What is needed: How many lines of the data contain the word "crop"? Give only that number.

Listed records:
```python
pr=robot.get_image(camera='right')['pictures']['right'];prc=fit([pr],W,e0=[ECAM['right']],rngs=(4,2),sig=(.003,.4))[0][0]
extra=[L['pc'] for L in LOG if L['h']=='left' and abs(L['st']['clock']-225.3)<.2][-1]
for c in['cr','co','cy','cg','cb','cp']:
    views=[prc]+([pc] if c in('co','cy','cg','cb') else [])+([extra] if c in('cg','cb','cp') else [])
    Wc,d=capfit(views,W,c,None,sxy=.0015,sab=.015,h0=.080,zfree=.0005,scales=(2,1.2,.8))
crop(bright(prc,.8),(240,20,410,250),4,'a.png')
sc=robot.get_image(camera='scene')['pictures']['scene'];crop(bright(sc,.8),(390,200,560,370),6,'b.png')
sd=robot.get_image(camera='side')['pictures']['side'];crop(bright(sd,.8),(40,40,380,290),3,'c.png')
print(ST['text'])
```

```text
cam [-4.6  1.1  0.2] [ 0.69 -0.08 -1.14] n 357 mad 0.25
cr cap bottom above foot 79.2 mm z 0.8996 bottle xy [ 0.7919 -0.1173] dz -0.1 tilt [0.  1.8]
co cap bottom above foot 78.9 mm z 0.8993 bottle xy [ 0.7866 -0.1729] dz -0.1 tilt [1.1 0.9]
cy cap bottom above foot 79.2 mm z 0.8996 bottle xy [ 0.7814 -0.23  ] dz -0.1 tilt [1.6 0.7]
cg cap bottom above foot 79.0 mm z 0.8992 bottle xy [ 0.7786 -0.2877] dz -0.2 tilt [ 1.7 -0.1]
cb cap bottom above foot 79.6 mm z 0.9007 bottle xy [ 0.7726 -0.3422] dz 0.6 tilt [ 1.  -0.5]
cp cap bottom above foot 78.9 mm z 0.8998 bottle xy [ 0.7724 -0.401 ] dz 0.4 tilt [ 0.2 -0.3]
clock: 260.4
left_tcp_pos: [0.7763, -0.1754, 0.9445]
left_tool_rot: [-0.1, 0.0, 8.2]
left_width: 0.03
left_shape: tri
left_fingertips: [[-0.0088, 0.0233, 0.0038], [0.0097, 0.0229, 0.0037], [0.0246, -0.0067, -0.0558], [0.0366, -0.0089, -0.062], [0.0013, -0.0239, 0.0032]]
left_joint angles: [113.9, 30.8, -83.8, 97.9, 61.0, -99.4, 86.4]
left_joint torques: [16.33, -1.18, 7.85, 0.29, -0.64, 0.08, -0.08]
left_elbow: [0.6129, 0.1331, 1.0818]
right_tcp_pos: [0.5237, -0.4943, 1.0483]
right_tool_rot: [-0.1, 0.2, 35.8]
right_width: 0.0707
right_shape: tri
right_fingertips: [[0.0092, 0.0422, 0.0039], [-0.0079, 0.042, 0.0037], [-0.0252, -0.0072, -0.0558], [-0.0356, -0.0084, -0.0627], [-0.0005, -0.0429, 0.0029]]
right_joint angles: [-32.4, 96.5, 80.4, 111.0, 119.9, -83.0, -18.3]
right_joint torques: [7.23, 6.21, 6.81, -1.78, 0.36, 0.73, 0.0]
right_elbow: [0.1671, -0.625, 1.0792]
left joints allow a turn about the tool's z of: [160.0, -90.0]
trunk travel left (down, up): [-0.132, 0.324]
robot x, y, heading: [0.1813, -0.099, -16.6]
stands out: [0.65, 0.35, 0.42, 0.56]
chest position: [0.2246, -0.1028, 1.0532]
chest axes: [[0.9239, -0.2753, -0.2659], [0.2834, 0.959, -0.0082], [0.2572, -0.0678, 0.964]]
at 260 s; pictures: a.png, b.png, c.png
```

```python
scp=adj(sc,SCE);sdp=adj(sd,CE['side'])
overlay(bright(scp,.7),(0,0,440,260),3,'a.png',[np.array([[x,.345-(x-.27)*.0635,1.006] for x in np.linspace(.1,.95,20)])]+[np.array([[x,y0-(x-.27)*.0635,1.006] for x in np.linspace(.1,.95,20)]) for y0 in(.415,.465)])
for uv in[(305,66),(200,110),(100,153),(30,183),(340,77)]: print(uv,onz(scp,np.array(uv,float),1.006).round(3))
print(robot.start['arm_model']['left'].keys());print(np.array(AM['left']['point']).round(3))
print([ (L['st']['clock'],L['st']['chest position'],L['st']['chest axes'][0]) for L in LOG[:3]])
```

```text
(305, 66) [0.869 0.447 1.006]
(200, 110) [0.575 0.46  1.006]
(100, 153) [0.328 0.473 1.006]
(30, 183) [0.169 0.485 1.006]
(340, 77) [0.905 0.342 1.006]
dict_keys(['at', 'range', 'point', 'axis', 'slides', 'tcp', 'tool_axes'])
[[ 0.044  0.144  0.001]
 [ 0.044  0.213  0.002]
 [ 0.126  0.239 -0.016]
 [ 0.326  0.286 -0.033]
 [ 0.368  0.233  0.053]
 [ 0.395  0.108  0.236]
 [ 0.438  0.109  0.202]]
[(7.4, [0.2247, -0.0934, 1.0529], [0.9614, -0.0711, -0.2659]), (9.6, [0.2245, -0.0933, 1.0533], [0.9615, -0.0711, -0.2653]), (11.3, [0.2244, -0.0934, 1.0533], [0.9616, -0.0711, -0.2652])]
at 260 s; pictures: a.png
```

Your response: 3